Era l’apice del “Fenomeno Milano” ma poi è arrivato il Covid e l'infelice campagna #Milanononsiferma.
Piazza Duomo durante il lockdown (Getty Images).

Così Milano si è risvegliata dal sogno del Place to be

Era l’apice del “Fenomeno Milano” ma poi è arrivato il Covid e l’infelice campagna #Milanononsiferma. E invece si è fermata eccome. E lì sono iniziati i guai. La città si è svuotata. Il south working, letteralmente il lavoro da remoto per aziende fisicamente collocate nell’Italia del Nord, ha preso sempre più piede. Beppe Sala però non ha mollato, dal suo ufficio tutte le mattine dava il buongiorno alla città sulla sua pagina Instagram (format che oggi è diventato un podcast intitolato Buongiorno Milano e prodotto da Chora), buttando acqua sul fuoco. E ha funzionato. Con lo slogan Milano sempre più Milano ha conquistato il secondo mandato. La città però sembra tutt’altro che Milano. L’opposizione continua a dipingerla come una sorta di Gotham City padana covo di delinquenti. Qualcuno la paragona addirittura alla violentissima New York degli Anni 80. Sono sempre più numerosi gli episodi di risse tra giovani che, pagando più di tutti il peso della pandemia, cercano ogni modo possibile per sentirsi vivi. Accadono i fatti terribili delle violenze sessuali in Piazza Duomo di Capodanno 2022 e il sindaco schiera 500 vigili e nuove telecamere. L’opposizione accusa: «La città paga problemi irrisolti». E poi c’è la povertà. Le code che si allungano davanti all’associazione Pane Quotidiano, a un passo dall’avveniristico campus Bocconi, e alla Caritas.
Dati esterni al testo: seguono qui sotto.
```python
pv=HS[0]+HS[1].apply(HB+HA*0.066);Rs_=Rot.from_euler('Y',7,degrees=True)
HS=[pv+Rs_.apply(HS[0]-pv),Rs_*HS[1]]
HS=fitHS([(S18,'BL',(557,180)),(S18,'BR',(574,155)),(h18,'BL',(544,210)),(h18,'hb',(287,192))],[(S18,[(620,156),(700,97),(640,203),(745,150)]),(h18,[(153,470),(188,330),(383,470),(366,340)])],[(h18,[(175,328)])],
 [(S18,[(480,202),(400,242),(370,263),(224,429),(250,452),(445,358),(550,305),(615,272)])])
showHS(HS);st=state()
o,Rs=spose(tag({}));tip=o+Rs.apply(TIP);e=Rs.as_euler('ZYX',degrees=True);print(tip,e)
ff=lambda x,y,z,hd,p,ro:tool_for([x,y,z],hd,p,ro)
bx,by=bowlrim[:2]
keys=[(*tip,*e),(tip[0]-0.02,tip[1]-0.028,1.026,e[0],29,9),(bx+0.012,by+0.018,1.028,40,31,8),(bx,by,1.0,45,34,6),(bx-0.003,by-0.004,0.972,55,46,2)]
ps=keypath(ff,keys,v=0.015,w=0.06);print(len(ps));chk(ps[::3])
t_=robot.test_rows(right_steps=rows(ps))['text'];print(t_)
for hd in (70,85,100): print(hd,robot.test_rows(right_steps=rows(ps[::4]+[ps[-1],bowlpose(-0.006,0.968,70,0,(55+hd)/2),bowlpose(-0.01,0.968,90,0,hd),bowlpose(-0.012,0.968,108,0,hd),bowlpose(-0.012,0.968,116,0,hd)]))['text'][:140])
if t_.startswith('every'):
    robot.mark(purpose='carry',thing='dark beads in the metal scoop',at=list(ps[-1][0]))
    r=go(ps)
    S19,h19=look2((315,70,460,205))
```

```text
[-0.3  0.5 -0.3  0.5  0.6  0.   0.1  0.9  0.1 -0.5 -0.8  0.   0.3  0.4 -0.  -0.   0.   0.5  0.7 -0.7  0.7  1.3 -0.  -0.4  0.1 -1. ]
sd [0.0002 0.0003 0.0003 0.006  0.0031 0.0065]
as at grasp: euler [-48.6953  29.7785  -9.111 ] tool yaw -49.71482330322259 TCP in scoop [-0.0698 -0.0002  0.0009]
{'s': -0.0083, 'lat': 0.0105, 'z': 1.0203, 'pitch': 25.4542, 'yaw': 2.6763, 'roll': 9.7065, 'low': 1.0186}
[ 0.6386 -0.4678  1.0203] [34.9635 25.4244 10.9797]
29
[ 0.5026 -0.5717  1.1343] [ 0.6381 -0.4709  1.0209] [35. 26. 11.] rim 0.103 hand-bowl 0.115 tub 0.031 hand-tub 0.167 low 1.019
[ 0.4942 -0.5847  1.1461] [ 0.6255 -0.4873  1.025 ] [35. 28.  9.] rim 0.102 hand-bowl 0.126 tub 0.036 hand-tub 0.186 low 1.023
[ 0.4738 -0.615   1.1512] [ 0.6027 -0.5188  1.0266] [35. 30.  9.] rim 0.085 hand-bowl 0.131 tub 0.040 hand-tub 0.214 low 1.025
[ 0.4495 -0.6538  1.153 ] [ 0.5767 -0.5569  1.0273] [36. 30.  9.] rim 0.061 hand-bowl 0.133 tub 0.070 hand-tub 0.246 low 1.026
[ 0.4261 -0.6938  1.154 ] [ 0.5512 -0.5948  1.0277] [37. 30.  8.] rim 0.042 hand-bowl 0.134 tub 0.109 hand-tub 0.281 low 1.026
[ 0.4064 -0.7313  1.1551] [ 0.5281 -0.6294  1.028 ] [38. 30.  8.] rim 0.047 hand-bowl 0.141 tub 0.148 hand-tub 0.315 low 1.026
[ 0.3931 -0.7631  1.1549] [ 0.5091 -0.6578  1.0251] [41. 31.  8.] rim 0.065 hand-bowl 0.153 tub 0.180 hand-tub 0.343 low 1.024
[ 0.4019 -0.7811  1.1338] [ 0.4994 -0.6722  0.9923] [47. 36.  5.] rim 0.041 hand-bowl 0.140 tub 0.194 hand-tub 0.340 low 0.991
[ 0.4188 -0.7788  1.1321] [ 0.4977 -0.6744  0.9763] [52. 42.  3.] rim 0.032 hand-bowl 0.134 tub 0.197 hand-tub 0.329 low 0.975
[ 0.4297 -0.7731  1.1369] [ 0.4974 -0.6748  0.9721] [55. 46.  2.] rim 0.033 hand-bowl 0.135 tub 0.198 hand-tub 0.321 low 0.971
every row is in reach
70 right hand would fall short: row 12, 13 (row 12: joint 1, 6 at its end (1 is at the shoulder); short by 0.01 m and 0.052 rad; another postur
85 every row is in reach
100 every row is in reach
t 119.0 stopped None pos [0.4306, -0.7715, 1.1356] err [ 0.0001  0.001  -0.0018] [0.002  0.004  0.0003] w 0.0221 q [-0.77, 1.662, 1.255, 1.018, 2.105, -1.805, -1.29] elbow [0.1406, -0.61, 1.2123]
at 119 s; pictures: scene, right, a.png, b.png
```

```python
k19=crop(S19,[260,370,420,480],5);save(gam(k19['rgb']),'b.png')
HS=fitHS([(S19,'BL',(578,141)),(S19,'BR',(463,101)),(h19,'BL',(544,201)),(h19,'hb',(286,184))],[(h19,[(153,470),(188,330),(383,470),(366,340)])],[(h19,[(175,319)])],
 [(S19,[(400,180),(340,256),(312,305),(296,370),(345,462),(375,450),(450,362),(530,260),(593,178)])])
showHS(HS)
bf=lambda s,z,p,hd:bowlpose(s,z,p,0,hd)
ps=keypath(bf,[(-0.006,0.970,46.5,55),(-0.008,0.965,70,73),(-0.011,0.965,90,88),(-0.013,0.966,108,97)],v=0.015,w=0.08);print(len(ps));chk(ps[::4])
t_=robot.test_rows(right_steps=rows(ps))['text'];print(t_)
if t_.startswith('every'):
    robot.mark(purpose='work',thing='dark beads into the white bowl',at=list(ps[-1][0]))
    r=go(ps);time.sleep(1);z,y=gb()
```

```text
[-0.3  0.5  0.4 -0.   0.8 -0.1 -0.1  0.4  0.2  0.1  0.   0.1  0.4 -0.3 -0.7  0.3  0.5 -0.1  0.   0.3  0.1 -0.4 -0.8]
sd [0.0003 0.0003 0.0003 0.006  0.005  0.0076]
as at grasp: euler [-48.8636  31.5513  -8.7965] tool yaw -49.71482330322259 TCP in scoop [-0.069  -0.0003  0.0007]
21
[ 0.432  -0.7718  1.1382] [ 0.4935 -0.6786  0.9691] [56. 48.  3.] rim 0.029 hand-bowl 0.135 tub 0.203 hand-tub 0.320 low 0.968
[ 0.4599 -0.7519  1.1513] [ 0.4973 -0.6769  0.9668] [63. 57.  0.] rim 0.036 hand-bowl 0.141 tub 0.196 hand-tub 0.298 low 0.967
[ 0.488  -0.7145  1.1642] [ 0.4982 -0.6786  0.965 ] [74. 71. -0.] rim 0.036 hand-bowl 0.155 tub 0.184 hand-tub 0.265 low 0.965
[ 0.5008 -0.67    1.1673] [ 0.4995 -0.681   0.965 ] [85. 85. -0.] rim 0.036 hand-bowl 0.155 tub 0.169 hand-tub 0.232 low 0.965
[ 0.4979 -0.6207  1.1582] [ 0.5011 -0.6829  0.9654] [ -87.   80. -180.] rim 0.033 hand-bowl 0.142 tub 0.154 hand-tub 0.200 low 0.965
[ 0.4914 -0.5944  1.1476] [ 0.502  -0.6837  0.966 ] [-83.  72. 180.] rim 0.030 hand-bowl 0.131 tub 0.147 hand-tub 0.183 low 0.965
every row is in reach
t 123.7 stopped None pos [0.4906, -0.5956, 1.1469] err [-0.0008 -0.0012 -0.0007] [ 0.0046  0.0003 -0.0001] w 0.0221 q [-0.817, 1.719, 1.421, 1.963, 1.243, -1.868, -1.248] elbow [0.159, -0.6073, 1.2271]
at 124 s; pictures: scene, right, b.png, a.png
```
L’occupazione è sì ripresa dopo la pandemia ma spesso i redditi non bastano ad arrivare a fine mese, complice anche il caro bollette, il precariato, lo sfruttamento. Non stupisce dunque che, come ha ricordato Presa Diretta, la spesa sociale del Comune sia di 250 milioni l’anno. La favola del Place to be, della mobilità sostenibile, delle ciclabili per tutti, dei diritti per tutti, dell’accoglienza festosa, si è semplicemente rivelata per quello che è: una favola. A cui i milanesi di nascita e di adozione, almeno fuori dalla circonvalla e dal fortino di City Life, hanno smesso di credere già da un po’.